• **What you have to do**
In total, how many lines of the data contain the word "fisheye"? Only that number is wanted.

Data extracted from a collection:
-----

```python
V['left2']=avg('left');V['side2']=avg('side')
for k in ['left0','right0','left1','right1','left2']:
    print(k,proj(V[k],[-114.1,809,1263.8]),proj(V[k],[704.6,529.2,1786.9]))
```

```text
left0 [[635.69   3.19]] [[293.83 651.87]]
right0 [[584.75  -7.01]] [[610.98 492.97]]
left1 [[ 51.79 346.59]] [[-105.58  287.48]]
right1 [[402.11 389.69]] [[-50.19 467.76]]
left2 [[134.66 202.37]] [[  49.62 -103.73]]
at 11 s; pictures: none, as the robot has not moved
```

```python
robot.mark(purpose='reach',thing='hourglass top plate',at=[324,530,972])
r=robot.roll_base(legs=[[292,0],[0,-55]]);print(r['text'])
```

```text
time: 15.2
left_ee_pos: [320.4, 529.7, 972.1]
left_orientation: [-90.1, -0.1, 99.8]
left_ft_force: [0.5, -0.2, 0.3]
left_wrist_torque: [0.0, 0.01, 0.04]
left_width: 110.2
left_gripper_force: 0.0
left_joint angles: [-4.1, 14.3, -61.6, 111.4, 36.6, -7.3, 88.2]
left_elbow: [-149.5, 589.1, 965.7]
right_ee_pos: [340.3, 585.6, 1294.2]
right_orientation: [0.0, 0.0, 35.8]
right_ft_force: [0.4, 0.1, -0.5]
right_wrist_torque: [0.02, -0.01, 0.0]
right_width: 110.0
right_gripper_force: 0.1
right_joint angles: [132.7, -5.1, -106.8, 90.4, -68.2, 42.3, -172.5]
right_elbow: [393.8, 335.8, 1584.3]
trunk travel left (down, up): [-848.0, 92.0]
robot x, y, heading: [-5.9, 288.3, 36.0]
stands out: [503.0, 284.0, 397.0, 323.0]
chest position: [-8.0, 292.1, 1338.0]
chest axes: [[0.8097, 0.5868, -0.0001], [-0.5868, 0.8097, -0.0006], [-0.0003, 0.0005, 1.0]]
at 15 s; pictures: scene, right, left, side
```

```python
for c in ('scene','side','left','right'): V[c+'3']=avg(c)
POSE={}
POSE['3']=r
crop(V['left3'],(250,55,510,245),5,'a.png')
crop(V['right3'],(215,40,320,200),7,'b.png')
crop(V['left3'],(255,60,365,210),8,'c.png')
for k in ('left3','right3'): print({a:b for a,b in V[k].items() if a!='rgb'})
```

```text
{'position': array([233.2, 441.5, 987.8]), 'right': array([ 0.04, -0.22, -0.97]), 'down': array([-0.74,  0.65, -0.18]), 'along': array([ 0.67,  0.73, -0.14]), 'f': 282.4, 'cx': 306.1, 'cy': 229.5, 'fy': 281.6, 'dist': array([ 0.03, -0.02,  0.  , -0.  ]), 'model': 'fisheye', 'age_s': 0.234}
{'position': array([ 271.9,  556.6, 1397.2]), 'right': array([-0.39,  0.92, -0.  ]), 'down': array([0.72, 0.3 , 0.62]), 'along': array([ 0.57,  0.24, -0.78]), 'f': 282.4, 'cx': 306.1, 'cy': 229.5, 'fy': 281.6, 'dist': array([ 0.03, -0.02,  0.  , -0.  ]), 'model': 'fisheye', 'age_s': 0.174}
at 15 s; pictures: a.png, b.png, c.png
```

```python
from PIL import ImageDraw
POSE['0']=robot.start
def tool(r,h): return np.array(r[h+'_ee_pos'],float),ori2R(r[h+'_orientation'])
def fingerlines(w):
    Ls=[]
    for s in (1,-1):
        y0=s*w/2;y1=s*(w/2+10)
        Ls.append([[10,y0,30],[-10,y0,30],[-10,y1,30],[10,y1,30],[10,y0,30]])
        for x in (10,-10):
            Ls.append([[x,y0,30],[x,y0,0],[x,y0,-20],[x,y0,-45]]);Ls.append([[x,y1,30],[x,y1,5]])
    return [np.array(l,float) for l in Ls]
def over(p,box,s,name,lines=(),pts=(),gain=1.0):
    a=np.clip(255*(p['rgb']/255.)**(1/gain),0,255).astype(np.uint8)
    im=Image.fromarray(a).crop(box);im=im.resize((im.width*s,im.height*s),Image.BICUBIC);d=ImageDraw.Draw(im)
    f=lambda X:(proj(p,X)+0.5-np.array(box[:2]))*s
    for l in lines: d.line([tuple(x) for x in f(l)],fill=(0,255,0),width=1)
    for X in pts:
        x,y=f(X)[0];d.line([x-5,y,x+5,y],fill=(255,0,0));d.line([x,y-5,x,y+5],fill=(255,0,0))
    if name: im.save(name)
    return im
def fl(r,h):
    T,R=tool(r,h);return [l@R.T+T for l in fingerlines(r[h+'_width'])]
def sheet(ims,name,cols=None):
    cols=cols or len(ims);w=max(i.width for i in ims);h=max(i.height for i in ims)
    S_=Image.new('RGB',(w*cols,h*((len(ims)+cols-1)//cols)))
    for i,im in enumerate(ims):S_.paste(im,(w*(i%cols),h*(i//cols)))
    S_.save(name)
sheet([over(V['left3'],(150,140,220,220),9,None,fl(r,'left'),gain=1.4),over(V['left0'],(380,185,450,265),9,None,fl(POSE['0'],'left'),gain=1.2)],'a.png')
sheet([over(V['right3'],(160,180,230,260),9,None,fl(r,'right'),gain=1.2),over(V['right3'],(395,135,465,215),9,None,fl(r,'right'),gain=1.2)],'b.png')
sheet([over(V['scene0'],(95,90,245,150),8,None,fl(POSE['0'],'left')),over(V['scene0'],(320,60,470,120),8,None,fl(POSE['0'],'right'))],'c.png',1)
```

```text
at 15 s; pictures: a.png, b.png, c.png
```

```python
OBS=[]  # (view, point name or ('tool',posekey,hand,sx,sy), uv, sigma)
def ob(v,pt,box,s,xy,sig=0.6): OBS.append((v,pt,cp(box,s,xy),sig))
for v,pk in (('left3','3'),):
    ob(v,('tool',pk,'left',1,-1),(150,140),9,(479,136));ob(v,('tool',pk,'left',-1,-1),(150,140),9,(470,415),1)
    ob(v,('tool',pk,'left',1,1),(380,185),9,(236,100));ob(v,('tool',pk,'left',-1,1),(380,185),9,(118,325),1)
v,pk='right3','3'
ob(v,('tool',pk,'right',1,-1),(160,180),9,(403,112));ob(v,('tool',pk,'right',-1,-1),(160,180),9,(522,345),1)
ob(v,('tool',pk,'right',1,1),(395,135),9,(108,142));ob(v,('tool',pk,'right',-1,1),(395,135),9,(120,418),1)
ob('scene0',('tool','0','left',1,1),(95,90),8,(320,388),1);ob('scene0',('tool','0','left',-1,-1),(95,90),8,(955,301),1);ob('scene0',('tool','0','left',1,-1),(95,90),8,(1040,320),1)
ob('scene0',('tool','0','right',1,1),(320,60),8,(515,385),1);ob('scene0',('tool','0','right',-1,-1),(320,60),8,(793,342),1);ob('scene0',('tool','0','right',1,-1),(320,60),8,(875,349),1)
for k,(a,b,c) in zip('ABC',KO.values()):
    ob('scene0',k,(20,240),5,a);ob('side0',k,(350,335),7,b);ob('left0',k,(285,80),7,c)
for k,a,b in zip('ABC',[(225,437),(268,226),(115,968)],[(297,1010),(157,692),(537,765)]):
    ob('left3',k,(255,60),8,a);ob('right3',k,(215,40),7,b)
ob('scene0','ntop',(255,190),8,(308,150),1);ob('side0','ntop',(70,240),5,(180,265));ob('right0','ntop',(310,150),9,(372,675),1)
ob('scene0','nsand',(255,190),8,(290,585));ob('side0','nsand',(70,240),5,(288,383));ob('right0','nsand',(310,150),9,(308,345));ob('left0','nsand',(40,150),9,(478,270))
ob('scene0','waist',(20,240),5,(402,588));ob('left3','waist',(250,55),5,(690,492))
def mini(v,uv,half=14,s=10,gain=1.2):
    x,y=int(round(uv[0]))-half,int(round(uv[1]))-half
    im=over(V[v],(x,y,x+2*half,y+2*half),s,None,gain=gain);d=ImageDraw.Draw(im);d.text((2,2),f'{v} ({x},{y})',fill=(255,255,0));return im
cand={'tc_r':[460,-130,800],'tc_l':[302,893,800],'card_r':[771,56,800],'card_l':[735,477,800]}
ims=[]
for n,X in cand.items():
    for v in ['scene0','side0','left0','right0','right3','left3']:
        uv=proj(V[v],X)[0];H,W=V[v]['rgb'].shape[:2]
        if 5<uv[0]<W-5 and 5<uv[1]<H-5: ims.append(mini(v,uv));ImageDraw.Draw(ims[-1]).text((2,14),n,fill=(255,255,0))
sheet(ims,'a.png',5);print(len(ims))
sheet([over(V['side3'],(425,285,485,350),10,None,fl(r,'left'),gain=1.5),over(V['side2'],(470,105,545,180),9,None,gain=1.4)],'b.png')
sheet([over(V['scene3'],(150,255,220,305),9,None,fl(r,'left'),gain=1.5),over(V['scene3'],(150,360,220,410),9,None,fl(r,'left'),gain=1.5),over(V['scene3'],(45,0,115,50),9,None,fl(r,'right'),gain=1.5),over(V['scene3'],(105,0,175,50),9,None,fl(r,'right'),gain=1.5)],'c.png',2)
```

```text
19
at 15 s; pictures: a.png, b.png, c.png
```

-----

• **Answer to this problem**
2